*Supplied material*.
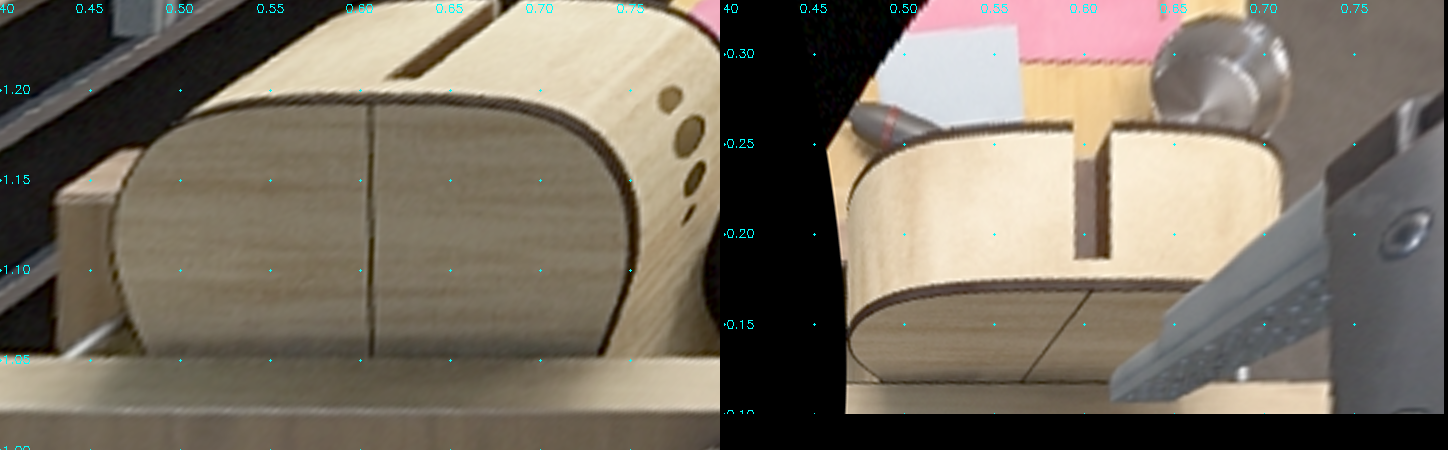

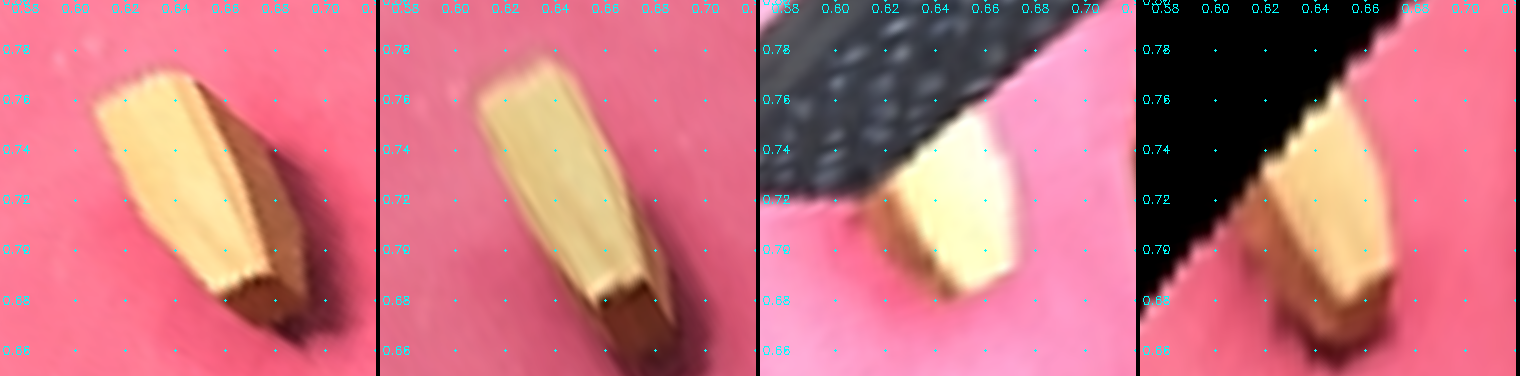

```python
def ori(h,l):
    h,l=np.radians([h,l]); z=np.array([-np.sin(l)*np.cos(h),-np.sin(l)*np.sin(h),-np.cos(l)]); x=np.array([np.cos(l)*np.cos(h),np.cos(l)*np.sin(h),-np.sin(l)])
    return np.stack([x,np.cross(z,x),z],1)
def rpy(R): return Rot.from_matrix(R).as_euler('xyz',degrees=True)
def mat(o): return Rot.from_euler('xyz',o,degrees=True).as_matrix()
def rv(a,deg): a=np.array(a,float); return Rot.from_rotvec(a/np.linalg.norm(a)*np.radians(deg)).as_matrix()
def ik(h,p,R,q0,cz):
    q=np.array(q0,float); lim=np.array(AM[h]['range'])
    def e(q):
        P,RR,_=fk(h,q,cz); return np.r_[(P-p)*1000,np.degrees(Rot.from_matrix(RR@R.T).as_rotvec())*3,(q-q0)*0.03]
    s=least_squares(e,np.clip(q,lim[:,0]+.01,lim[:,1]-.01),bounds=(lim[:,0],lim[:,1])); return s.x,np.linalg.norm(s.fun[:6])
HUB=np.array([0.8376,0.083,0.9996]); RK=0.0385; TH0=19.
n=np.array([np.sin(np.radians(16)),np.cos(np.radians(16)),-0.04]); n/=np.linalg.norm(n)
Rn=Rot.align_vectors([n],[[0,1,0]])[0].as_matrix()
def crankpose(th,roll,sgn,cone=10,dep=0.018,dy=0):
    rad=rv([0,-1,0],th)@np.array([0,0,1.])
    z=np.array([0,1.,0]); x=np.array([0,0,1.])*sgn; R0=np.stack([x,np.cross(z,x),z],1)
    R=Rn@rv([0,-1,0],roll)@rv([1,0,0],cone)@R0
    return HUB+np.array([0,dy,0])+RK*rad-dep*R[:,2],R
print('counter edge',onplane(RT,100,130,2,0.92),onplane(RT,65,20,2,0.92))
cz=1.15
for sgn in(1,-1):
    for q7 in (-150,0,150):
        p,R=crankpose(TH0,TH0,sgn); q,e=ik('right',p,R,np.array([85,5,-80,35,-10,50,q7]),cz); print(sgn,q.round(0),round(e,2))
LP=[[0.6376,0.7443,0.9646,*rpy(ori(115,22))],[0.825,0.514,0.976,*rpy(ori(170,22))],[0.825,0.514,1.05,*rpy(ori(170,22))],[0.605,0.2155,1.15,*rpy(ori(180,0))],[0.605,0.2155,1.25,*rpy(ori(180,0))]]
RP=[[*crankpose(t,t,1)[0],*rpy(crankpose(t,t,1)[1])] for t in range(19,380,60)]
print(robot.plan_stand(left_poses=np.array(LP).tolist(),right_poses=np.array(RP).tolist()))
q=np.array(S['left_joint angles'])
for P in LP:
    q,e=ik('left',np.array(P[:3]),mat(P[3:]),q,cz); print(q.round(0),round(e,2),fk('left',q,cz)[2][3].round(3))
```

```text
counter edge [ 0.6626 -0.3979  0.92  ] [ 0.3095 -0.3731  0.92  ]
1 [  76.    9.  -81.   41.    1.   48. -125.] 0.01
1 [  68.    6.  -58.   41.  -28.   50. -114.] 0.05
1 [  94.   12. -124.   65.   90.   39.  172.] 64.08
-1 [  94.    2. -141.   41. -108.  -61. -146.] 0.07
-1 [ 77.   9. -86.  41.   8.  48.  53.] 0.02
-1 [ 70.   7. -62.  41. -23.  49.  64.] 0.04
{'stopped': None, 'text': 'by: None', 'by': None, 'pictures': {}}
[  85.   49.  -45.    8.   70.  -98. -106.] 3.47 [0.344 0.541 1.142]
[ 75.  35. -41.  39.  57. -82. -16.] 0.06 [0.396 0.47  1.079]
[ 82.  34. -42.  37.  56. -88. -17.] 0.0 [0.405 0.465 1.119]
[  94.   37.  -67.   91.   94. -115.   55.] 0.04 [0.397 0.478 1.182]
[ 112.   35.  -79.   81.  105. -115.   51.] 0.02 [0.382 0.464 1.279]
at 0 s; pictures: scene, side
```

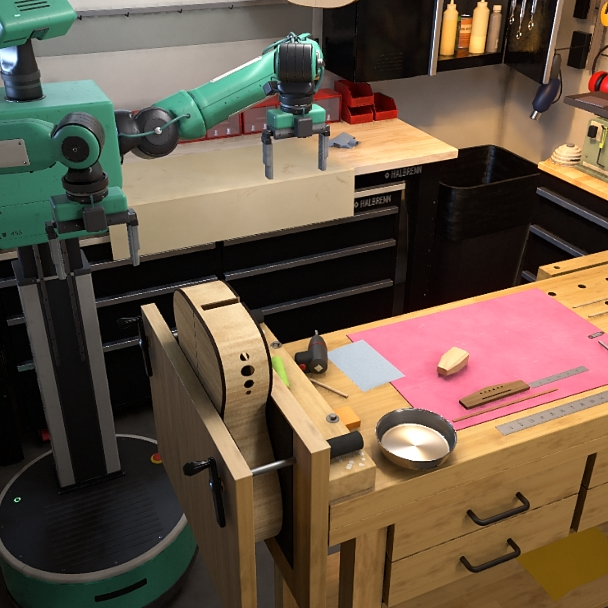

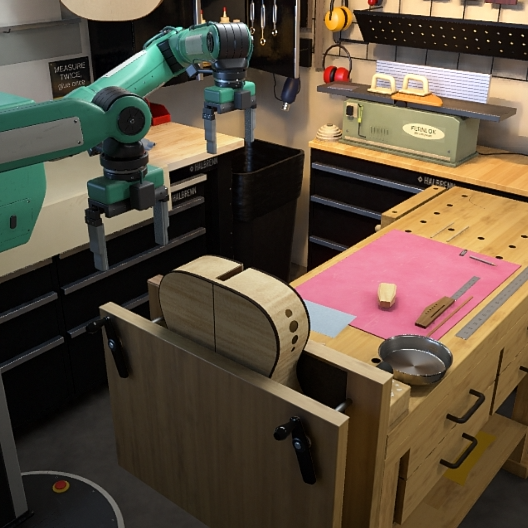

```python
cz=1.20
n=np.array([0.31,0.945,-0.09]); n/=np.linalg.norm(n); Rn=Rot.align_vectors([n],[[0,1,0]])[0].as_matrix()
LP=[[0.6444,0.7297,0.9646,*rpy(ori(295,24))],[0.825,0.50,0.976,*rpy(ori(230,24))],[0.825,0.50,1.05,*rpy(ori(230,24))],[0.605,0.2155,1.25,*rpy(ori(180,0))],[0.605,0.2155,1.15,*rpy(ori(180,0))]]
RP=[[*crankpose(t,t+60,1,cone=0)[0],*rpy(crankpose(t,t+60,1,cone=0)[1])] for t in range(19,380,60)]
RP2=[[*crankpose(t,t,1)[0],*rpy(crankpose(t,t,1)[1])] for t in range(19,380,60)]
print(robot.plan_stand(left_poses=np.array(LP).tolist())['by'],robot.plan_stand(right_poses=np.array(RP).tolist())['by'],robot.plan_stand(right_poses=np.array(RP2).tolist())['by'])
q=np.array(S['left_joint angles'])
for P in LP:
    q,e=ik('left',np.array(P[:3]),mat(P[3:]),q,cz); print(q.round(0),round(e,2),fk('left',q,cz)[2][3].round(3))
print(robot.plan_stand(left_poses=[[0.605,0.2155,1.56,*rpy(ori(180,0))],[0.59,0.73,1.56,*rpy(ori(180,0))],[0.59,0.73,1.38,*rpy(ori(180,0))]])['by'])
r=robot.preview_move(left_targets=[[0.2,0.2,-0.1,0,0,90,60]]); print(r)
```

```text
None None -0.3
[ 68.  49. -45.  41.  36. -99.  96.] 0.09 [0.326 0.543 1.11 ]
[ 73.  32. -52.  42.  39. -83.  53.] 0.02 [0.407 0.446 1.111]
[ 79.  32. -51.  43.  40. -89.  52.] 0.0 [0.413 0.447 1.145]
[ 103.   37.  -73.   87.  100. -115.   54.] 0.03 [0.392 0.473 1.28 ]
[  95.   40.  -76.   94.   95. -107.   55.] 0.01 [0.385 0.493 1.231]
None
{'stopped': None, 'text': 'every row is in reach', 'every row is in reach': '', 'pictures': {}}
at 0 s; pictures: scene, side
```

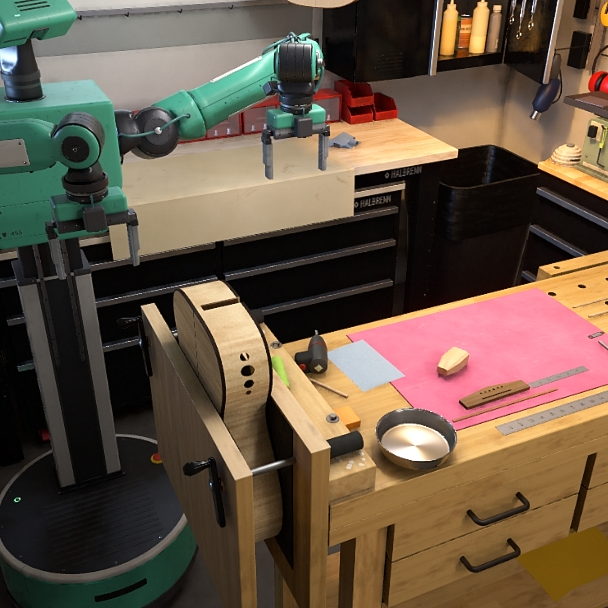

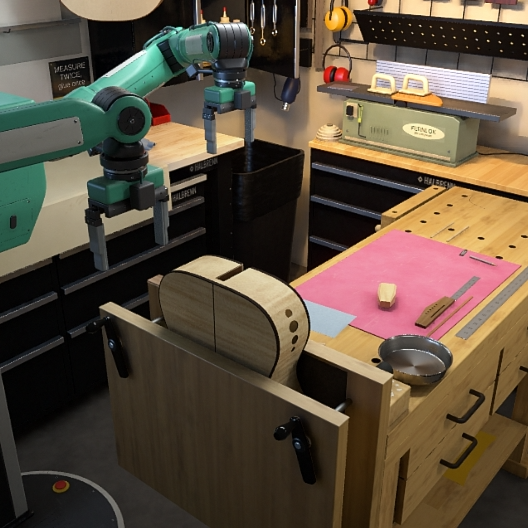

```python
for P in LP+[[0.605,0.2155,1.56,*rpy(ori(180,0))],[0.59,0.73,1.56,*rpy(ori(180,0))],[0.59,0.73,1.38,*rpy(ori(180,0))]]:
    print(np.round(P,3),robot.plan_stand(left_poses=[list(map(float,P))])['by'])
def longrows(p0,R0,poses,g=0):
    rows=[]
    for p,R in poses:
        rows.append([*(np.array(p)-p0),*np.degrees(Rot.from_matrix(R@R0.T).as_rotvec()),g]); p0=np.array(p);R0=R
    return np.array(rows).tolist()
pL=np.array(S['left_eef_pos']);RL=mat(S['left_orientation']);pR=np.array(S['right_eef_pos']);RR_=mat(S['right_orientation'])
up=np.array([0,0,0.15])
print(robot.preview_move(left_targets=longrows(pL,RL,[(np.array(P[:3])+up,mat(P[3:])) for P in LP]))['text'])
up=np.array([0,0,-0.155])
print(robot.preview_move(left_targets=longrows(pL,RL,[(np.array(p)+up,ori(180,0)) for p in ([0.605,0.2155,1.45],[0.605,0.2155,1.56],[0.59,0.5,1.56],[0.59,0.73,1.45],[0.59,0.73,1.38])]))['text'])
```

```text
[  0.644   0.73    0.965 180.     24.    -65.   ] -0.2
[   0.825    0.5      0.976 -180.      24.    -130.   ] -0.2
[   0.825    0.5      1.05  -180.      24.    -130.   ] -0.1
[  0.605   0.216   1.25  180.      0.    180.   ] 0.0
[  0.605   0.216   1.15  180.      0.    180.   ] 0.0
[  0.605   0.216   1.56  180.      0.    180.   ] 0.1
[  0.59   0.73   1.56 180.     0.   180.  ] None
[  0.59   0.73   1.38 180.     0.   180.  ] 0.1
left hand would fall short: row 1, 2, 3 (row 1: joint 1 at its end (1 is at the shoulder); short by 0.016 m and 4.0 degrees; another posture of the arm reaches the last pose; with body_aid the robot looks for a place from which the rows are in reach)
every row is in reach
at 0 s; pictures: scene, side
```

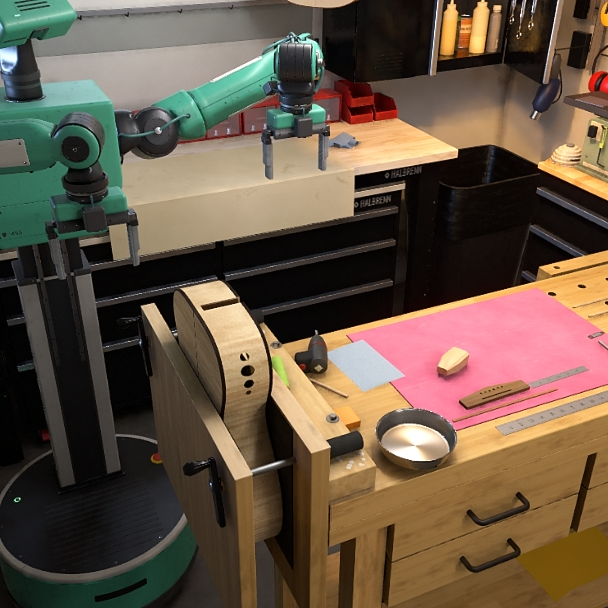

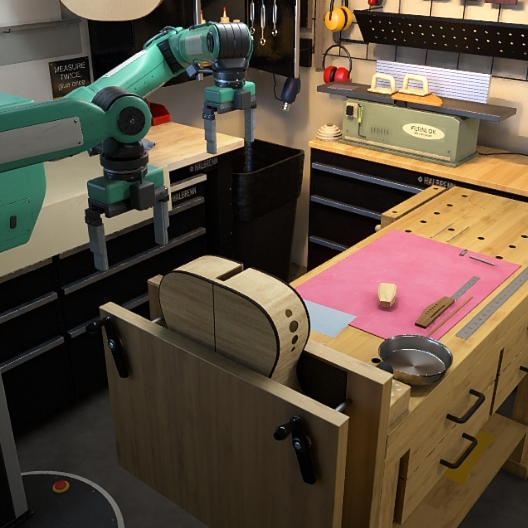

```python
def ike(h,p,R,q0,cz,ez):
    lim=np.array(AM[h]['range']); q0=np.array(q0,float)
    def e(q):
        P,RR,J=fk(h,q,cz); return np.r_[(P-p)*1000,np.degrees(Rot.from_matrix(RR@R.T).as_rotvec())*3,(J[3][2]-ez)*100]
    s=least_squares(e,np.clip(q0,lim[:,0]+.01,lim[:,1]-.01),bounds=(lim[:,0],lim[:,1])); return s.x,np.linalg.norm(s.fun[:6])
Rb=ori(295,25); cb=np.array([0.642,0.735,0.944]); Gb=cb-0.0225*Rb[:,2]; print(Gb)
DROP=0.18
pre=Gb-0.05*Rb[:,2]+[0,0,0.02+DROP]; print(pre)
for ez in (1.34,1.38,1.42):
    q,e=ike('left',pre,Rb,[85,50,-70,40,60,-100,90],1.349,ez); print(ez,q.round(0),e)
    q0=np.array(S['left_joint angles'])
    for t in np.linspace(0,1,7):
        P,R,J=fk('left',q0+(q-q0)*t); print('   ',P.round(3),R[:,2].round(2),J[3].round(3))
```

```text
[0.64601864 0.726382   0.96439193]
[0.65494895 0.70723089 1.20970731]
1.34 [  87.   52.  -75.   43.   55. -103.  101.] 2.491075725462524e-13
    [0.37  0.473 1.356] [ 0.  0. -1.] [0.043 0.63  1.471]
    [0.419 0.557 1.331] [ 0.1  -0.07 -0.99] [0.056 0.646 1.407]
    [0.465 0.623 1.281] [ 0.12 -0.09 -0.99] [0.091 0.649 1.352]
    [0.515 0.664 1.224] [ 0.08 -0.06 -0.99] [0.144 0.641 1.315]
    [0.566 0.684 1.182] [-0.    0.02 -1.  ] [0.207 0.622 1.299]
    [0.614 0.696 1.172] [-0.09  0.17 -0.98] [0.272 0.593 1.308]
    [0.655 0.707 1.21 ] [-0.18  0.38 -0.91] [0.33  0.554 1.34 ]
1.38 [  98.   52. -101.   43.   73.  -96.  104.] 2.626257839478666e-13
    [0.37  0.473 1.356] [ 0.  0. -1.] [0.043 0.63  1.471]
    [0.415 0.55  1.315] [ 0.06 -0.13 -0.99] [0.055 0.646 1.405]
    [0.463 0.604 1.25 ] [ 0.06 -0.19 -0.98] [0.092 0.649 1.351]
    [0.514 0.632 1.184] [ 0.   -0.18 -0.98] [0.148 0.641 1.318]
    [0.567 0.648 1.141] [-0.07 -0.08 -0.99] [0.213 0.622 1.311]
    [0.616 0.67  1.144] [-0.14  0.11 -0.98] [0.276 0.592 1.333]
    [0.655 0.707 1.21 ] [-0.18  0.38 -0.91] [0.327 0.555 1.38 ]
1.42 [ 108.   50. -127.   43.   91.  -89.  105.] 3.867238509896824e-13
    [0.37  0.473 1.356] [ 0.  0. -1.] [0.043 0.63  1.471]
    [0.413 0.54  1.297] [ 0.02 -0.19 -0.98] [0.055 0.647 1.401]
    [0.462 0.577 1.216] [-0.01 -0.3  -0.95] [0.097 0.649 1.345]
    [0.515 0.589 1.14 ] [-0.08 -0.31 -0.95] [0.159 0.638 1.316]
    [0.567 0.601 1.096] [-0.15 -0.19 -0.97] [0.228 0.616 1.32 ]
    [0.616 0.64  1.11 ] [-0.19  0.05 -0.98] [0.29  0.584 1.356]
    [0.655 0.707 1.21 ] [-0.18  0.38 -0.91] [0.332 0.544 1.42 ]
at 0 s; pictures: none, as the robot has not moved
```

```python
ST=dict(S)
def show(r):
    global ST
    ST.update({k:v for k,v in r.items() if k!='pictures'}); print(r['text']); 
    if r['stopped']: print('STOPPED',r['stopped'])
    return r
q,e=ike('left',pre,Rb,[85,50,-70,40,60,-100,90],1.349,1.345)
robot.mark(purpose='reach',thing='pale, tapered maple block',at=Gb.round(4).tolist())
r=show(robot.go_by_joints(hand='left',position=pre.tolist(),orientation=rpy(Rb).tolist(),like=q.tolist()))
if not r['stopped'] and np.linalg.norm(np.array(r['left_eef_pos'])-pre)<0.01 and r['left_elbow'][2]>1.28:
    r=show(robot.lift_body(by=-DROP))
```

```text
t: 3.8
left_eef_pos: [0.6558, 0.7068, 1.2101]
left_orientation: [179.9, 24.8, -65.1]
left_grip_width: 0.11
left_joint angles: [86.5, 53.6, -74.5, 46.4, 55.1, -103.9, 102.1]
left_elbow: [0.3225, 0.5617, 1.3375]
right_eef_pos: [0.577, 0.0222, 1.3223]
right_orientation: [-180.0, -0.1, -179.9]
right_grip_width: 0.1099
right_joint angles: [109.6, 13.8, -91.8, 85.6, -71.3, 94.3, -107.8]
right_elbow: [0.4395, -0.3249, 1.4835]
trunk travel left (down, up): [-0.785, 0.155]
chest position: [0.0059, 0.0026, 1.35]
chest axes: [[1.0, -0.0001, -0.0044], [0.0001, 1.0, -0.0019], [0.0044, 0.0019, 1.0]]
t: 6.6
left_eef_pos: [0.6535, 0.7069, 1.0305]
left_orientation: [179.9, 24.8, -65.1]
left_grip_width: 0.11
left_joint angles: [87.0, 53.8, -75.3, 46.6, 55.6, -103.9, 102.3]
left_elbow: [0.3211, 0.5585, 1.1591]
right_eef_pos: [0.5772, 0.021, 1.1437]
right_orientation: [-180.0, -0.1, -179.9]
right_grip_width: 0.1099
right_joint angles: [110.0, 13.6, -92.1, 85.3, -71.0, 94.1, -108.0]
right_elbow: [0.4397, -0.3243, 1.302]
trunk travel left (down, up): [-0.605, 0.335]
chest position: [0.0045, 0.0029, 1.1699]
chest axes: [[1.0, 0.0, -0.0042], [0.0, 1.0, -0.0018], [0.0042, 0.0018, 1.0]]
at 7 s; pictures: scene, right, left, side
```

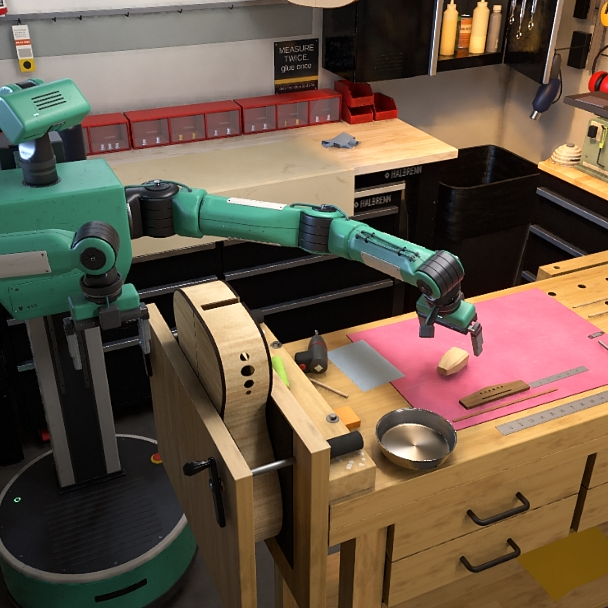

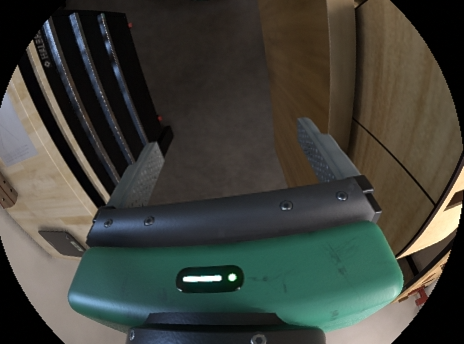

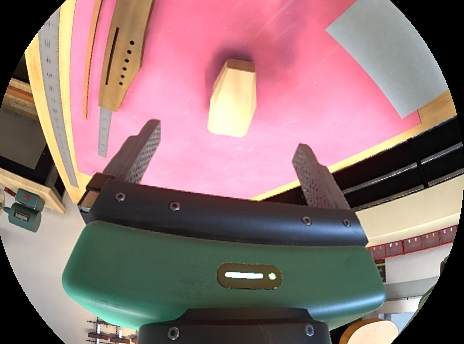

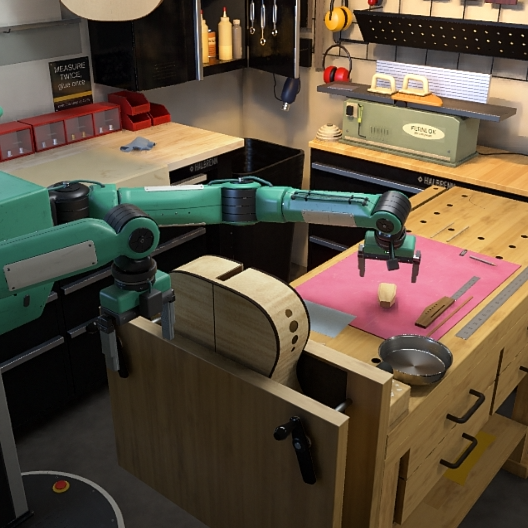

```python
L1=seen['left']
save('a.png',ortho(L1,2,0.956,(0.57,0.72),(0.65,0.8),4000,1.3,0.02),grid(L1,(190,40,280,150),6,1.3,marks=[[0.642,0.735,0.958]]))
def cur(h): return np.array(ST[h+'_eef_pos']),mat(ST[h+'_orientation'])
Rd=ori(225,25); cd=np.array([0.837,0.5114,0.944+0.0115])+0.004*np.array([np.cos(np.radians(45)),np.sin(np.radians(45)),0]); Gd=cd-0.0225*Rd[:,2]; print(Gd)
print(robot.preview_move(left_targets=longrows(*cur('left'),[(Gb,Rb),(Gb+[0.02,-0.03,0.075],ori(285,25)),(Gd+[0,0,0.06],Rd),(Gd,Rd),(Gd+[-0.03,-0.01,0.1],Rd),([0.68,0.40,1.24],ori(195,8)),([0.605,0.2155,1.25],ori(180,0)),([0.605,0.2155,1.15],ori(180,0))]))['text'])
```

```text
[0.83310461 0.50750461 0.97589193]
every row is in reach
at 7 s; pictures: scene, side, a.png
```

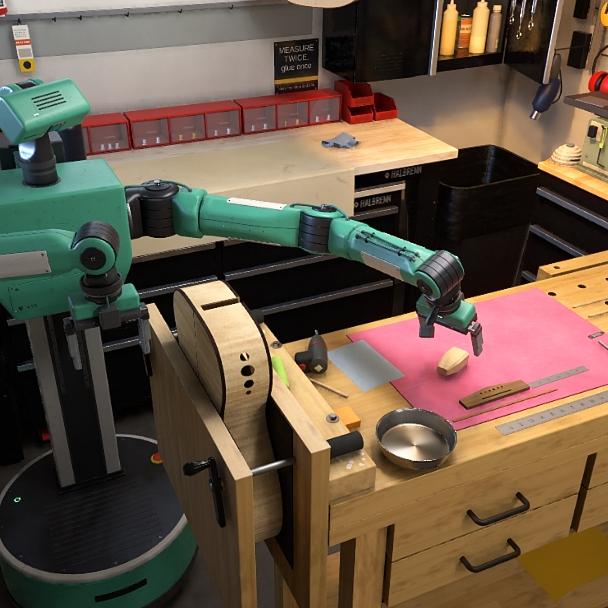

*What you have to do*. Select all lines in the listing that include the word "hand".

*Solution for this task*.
left hand would fall short: row 1, 2, 3 (row 1: joint 1 at its end (1 is at the shoulder); short by 0.016 m and 4.0 degrees; another posture of the arm reaches the last pose; with body_aid the robot looks for a place from which the rows are in reach)
r=show(robot.go_by_joints(hand='left',position=pre.tolist(),orientation=rpy(Rb).tolist(),like=q.tolist()))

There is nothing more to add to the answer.